In a separate incident in Glenbryn on Friday night last, a British soldier was seriously injured when a pipe bomb exploded next to him. The RUC is blaming the UDA for this attack, which they say was a carefully planned ambush. At about 9pm, a siren went off and gangs of loyalists came onto the streets of Glenbryn and attacked the RUC and British Army. When British Army riot squads moved in, pipe bombs were directed at them. It was then that the British soldier, a member of the Welsh Fusiliers, was injured.

On the following morning, Saturday 27 October, a mob of loyalists came out of Glenbryn and attacked houses at the top of Alliance Avenue. Francis Murphy, from Ladbrooke Drive in Ardoyne, was surrounded by the loyalists and had his car attacked, causing £2,000 worth of damage. Murphy, who was travelling with his daughter and granddaughter, managed to escape but later suffered a heart attack.

He is now critically ill in hospital.

Then, on Sunday morning 28 October, 22-year-old Martin McGreevy suffered serious facial injuries when a loyalists bomb exploded close to him on the Limestone Road. Later that day the RUC arrested a senior loyalist from Tiger's Bay, which sparked more trouble. Up to eight explosive devices were thrown during that trouble.

Attacks on the Limestone had begun in earnest at 6am in the morning when 36-year-old Margaret Hale was viciously beaten by a cudgel wielding loyalists.

In the latest attack on Newington Street, off the Limestone Road, 59-year-old Rosemary Black was injured when a bomb exploded in her back yard on Wednesday, 31 October.

Black was bending down to take clothes out of her washing machine when the device exploded. She said that had she been standing upright at the time of the explosion she would have received more serious injuries.


Derry councillor lucky to be alive



A Derry City SDLP councillor had a narrow escape when his Waterside home was targeted on Friday 26 October. According to the available information, the bomb used to attack Gerry Diver's Kilfennan home is a new and more powerful device than previously used by loyalists.

Diver, who lives in Sutton Park in the predominately loyalist Waterside with his wife and four children, heard a thud and was about to go to the door when the bomb went off. Had his wife not called him back, Diver would have walked straight into the blast, which caused extensive damage to the front of the house.

The couple were critical of the RUC, saying "it took them a good while to arrive and when they did come on the scene the loyalists felt safe enough to hang around". Even when residents pointed out those responsible for the attack, the RUC refused to act. One RUC member dismissed them, claiming that "the ones that did this would be well away now".
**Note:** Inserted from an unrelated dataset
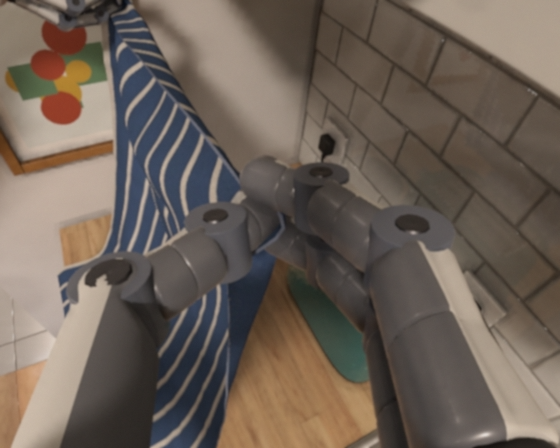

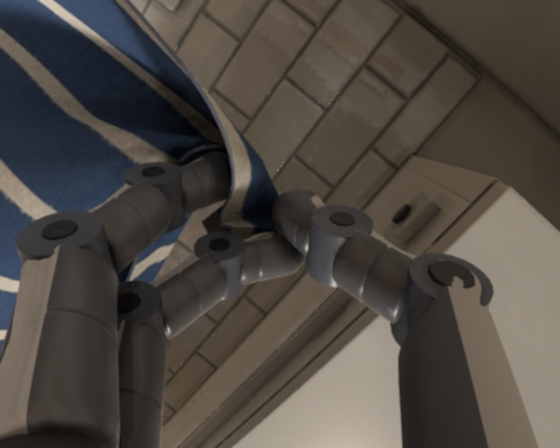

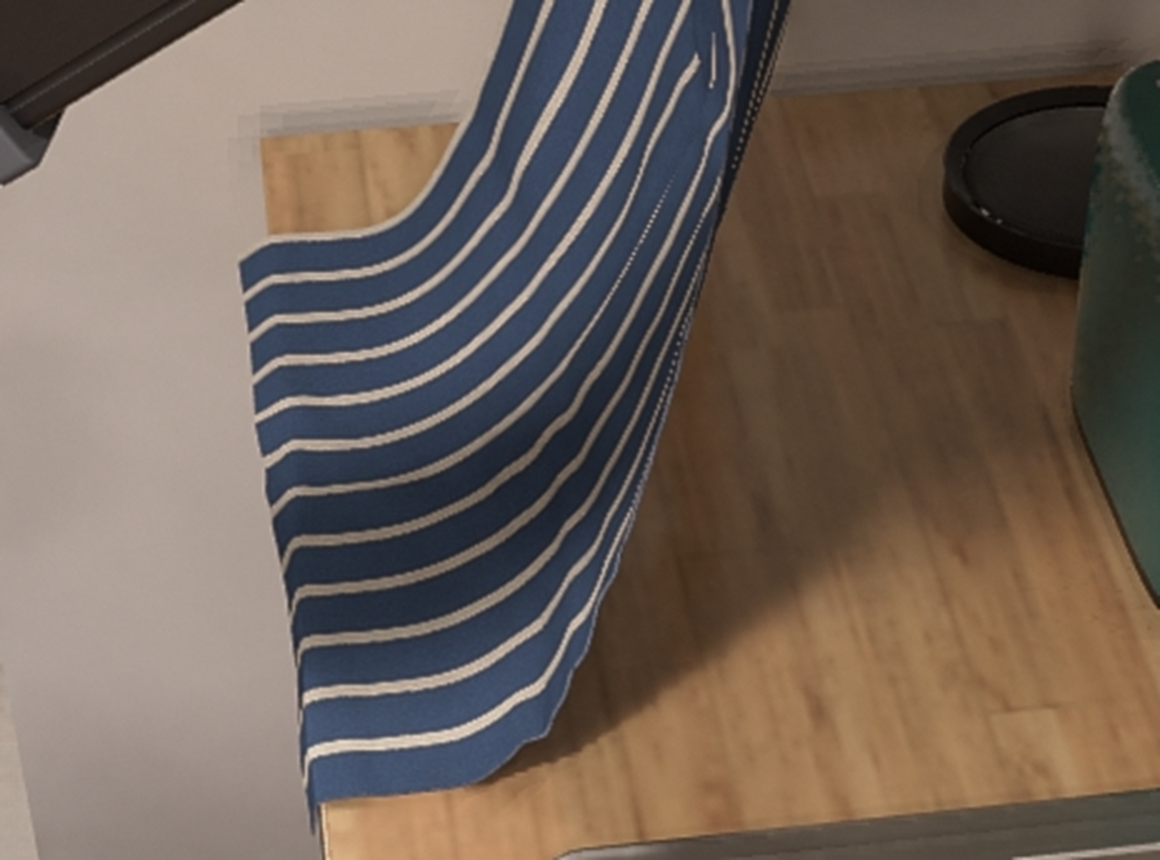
Later that morning, a 22-year-old nationalist man received serious facial injuries when a pipe bomb thrown by loyalists exploded close to him on the Limestone Road. An Phoblacht understands Martin McGreevy has lost his upper lip and teeth in the explosion as well as other facial wounds.

Up to six other bombs were thrown during these disturbances on the Limestone Road.

 

RUC lied over pipe bomb




Sinn Féin councillor Eoin Ó Broin has accused the RUC of releasing false information to the media after a loyalist pipe bomb attack in Newington, North Belfast.
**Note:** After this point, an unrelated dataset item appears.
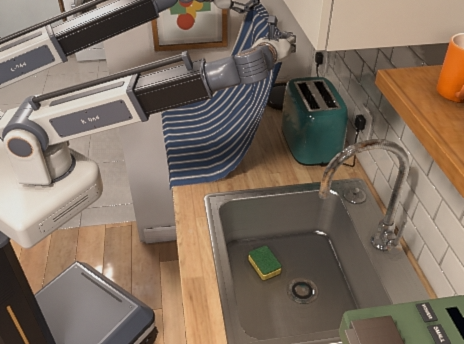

In the attack on Wednesday night, 24 October, a pipe bomb was lobbed into a house on Newington Avenue where it exploded. However, the RUC issued information to the media saying the explosion was caused by a firework.

Displaying pieces of shrapnel that local people found in the back yard of the house, ó Broin challenged the RUC to come clean.

Among the pieces of metal that O'Broin displayed was a heavy, machined nut, similar to those attached to other loyalist bombs.

"The attack on this house was the fourth in the last two weeks," said Ó Broin. "Breige Burns, who lived there, has had to move out because of the continuing attacks. It is my view that the RUC deliberately tried to play down this attack thinking they would get away with it because the house is unoccupied at the minute."